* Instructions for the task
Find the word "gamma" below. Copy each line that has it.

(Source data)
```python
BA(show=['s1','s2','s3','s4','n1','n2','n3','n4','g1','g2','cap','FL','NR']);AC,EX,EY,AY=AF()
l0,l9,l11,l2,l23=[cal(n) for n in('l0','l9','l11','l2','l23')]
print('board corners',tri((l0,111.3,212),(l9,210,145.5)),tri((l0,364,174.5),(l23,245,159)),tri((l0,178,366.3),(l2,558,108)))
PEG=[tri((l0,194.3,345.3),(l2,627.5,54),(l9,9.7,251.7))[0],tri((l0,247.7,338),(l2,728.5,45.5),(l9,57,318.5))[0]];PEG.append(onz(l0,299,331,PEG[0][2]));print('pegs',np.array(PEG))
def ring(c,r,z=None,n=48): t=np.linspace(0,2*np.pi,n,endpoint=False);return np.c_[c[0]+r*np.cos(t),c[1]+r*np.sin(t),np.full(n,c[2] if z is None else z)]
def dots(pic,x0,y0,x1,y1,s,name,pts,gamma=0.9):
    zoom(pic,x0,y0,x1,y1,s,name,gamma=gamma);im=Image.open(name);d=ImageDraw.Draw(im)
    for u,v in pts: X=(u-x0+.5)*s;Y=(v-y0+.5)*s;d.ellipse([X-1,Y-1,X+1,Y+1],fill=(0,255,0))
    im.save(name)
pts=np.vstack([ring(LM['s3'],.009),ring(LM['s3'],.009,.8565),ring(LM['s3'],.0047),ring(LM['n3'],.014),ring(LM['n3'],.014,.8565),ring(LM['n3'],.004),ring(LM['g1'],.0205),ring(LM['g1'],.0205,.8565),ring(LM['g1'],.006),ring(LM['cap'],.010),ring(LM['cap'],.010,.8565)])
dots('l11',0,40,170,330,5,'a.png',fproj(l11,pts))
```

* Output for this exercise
def dots(pic,x0,y0,x1,y1,s,name,pts,gamma=0.9):
    zoom(pic,x0,y0,x1,y1,s,name,gamma=gamma);im=Image.open(name);d=ImageDraw.Draw(im)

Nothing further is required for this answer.